Nella 'zona cuscinetto' - che sarà chiamata free zone, "area libera" - non è previsto un intervento via terra dell'esercito turco, ma che il territorio sotto custodia di Ankara venga controllato dalle milizie dell'Esercito Siriano Libero, altra marionetta del fronte anti-Assad e anti-curdo.

Intanto sono i caccia turchi a sganciare bombe. Secondo quanto riferito dalle agenzie di stampa questa notte i bombardieri di Ankara hanno continuato i raid contro le postazioni dei jihadisti in territorio siriano, anche se non è dato sapere né dove esattamente né quali siano stati i danni inflitti al Califfato. Ma soprattutto i caccia turchi hanno preso a bombardare le basi della guerriglia curda. Ad essere prese di mira sono state alcune basi del Partito dei Lavoratori del Kurdistan sulle montagne del nord dell’Iraq, nella zona di Qandil. Numerosi i villaggi colpiti e i civili feriti secondo quanto raccontano i testimoni oculari.

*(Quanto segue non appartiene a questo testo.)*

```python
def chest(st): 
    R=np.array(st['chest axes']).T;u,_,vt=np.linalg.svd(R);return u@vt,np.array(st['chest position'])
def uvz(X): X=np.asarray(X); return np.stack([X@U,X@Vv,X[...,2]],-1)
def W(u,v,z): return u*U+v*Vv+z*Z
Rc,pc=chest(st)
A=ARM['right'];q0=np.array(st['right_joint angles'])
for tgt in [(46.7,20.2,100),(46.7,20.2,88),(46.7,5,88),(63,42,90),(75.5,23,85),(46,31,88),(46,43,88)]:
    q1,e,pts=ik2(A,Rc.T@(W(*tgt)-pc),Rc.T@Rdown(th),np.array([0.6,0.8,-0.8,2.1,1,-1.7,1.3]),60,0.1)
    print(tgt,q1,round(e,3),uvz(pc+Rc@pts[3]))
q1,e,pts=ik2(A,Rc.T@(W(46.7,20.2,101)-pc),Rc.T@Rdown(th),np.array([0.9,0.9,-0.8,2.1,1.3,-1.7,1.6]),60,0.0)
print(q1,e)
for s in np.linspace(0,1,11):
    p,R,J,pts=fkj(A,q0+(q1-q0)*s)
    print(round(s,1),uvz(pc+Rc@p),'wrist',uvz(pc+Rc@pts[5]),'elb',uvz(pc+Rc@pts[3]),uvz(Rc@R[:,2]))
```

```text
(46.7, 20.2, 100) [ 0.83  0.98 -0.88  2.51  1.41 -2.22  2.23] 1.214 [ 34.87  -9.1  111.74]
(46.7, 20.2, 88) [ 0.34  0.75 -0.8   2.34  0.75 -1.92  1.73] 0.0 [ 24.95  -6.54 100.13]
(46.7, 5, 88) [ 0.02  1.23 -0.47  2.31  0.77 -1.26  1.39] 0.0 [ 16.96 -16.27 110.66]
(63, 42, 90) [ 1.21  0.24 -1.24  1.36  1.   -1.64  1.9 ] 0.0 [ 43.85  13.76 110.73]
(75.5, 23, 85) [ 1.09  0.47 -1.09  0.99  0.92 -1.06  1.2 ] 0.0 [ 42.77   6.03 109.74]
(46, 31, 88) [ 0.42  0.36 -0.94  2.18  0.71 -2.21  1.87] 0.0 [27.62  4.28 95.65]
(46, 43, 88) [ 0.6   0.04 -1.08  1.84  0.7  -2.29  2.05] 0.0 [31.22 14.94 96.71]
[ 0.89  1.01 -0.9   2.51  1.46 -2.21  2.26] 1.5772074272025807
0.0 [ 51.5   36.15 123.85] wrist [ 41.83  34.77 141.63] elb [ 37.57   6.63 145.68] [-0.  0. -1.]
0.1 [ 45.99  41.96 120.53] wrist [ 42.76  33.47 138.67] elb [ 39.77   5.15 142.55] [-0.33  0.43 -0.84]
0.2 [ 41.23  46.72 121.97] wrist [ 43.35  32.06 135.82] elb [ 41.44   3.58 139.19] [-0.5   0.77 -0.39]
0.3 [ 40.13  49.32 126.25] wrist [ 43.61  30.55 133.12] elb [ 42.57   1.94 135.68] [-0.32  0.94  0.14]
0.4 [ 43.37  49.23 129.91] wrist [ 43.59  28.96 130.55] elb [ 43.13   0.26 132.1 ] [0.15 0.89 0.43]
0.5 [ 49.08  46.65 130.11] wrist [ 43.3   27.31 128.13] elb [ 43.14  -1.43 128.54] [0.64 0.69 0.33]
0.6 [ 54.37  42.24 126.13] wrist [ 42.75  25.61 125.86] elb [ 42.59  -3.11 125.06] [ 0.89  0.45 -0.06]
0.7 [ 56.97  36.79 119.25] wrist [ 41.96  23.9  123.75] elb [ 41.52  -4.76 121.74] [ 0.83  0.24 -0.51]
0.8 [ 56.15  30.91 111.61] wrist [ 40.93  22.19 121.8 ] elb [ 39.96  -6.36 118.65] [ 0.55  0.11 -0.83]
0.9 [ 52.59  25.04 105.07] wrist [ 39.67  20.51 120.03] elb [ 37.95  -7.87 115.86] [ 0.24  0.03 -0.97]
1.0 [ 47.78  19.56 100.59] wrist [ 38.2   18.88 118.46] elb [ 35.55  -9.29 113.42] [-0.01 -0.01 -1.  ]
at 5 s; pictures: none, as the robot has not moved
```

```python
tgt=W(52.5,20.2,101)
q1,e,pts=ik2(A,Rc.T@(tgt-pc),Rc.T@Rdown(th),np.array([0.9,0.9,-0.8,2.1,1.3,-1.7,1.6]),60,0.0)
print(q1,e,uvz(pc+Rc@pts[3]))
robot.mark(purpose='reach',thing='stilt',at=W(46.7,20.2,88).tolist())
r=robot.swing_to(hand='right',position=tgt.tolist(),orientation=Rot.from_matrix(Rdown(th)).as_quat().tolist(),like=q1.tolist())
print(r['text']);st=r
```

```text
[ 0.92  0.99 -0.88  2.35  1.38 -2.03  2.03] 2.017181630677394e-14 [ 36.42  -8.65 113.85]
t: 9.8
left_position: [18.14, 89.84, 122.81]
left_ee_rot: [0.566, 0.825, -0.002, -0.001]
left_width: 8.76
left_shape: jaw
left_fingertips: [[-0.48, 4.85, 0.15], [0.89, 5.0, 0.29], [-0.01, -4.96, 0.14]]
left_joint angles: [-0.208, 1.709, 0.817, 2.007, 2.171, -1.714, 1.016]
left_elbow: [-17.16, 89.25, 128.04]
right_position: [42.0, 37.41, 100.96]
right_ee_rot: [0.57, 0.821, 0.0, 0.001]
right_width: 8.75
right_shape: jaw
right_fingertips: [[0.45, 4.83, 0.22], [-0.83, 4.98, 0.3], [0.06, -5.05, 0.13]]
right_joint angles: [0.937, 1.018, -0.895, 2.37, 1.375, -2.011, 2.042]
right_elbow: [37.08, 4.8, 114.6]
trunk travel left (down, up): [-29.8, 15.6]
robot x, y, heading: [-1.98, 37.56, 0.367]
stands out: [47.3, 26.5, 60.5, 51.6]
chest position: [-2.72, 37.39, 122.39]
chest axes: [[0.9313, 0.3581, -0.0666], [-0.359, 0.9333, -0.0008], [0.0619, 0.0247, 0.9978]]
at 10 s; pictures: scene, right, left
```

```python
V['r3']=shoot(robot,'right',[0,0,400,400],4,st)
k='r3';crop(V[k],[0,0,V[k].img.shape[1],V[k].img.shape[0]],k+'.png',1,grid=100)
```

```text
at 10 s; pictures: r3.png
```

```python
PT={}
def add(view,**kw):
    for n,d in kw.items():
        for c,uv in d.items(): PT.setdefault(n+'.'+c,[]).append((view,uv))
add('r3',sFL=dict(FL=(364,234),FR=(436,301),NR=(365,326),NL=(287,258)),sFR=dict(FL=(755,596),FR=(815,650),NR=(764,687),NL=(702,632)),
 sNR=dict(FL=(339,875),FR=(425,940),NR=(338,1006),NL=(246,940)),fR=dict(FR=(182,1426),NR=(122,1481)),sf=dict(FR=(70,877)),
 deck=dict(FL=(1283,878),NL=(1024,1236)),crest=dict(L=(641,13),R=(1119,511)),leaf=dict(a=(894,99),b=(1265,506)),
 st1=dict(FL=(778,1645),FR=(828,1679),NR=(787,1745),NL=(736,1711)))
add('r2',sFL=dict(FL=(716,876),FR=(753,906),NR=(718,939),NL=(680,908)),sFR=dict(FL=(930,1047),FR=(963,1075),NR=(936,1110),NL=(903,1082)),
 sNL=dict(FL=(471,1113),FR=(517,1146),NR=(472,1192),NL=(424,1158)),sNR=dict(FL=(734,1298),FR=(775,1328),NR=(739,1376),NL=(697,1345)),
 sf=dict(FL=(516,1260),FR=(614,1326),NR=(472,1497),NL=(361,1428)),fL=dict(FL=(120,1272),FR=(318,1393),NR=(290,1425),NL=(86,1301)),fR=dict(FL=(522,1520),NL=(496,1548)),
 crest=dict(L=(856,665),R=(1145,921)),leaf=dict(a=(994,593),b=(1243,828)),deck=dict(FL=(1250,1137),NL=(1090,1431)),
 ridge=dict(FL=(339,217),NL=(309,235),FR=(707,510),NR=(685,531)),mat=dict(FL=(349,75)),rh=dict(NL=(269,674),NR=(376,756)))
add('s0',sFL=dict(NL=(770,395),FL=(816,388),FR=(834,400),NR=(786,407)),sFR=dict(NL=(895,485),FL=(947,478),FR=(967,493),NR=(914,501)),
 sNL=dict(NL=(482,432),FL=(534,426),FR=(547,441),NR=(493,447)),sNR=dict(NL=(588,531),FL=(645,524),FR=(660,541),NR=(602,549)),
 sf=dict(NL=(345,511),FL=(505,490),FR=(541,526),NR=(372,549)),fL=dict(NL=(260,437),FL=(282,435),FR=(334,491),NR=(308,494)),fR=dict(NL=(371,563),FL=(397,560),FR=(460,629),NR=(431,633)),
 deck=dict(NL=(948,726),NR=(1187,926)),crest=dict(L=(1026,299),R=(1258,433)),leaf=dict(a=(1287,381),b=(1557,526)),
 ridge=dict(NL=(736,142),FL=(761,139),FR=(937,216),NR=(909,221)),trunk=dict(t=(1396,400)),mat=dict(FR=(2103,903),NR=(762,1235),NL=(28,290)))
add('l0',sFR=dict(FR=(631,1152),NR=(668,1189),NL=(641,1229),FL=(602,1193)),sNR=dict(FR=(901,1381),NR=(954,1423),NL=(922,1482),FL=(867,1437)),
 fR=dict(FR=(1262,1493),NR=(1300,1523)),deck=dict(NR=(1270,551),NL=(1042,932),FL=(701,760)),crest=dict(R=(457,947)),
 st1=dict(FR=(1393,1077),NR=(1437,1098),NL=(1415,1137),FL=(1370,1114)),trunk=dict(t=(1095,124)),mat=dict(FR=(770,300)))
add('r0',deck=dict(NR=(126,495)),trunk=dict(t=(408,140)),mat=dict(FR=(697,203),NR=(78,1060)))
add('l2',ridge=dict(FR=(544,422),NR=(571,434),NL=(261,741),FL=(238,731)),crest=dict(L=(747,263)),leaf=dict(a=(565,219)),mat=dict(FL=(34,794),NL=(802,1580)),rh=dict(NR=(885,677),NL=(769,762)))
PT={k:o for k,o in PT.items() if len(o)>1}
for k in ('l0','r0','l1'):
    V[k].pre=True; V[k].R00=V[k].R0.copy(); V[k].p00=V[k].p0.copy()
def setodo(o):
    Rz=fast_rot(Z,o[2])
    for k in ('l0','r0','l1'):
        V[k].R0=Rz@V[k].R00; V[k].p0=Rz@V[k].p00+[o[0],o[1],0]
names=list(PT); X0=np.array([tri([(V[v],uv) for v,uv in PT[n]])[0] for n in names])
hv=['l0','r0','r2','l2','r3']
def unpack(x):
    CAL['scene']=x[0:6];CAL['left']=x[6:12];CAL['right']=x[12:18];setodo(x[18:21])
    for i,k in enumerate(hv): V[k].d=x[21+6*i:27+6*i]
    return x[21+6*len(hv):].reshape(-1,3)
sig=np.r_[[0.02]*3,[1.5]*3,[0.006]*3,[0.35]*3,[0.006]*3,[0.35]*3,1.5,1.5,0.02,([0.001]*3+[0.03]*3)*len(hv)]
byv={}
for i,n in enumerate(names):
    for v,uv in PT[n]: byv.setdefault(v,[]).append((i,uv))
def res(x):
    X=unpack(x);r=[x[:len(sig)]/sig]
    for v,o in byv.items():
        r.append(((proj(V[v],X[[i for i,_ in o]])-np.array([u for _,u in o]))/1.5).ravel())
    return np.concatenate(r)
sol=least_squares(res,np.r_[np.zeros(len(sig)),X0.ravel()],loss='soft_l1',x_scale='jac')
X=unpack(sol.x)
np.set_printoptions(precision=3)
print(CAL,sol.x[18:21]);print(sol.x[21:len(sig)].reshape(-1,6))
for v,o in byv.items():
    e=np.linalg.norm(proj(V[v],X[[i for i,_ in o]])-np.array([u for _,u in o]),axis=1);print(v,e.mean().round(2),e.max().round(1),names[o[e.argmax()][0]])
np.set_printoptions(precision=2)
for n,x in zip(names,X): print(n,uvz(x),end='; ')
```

E come se non bastasse migliaia di poliziotti e di agenti dei nuclei speciali dell’antiterrorismo sono tuttora impegnati nella seconda ondata di una maxiretata che già ieri aveva portato all’arresto di circa 320 persone. Di questi circa 250 sono militanti delle organizzazioni politiche curde e dell’estrema sinistra turca, e poche decine i membri di sigle legati all’universo jihadista, tra i quali anche alcuni volontari stranieri di Al Qaeda o dello Stato Islamico. Stamattina sono continuati i blitz, le perquisizioni e gli arresti ad Istanbul, ad Ankara, ad Adana, Konya e Manisa, con l’uso di blindati ed elicotteri.

Mano pesante anche contro chi protesta. Ieri sera la polizia in assetto antisommossa ha attaccato con gas lacrimogeni, idranti e anche pallottole di gomma migliaia di persone che erano scese in piazza a Istanbul per protestare contro la persecuzione delle organizzazioni della sinistra turca e curda.